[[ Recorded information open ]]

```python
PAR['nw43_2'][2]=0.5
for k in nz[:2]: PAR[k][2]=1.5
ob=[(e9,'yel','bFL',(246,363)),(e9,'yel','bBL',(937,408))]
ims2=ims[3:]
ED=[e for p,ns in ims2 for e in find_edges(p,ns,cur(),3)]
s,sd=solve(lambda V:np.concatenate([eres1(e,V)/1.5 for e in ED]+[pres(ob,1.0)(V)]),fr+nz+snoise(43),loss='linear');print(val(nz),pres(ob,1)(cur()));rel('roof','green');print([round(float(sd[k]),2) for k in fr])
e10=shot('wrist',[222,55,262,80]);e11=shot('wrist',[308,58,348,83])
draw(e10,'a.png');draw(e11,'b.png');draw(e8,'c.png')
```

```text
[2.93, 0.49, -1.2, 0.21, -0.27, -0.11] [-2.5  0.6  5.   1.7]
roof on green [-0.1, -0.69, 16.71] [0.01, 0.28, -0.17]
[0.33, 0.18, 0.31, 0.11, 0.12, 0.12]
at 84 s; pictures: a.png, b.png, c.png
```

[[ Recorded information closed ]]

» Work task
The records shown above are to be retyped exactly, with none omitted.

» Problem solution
```python
PAR['nw43_2'][2]=0.5
for k in nz[:2]: PAR[k][2]=1.5
ob=[(e9,'yel','bFL',(246,363)),(e9,'yel','bBL',(937,408))]
ims2=ims[3:]
ED=[e for p,ns in ims2 for e in find_edges(p,ns,cur(),3)]
s,sd=solve(lambda V:np.concatenate([eres1(e,V)/1.5 for e in ED]+[pres(ob,1.0)(V)]),fr+nz+snoise(43),loss='linear');print(val(nz),pres(ob,1)(cur()));rel('roof','green');print([round(float(sd[k]),2) for k in fr])
e10=shot('wrist',[222,55,262,80]);e11=shot('wrist',[308,58,348,83])
draw(e10,'a.png');draw(e11,'b.png');draw(e8,'c.png')
```

```text
[2.93, 0.49, -1.2, 0.21, -0.27, -0.11] [-2.5  0.6  5.   1.7]
roof on green [-0.1, -0.69, 16.71] [0.01, 0.28, -0.17]
[0.33, 0.18, 0.31, 0.11, 0.12, 0.12]
at 84 s; pictures: a.png, b.png, c.png
```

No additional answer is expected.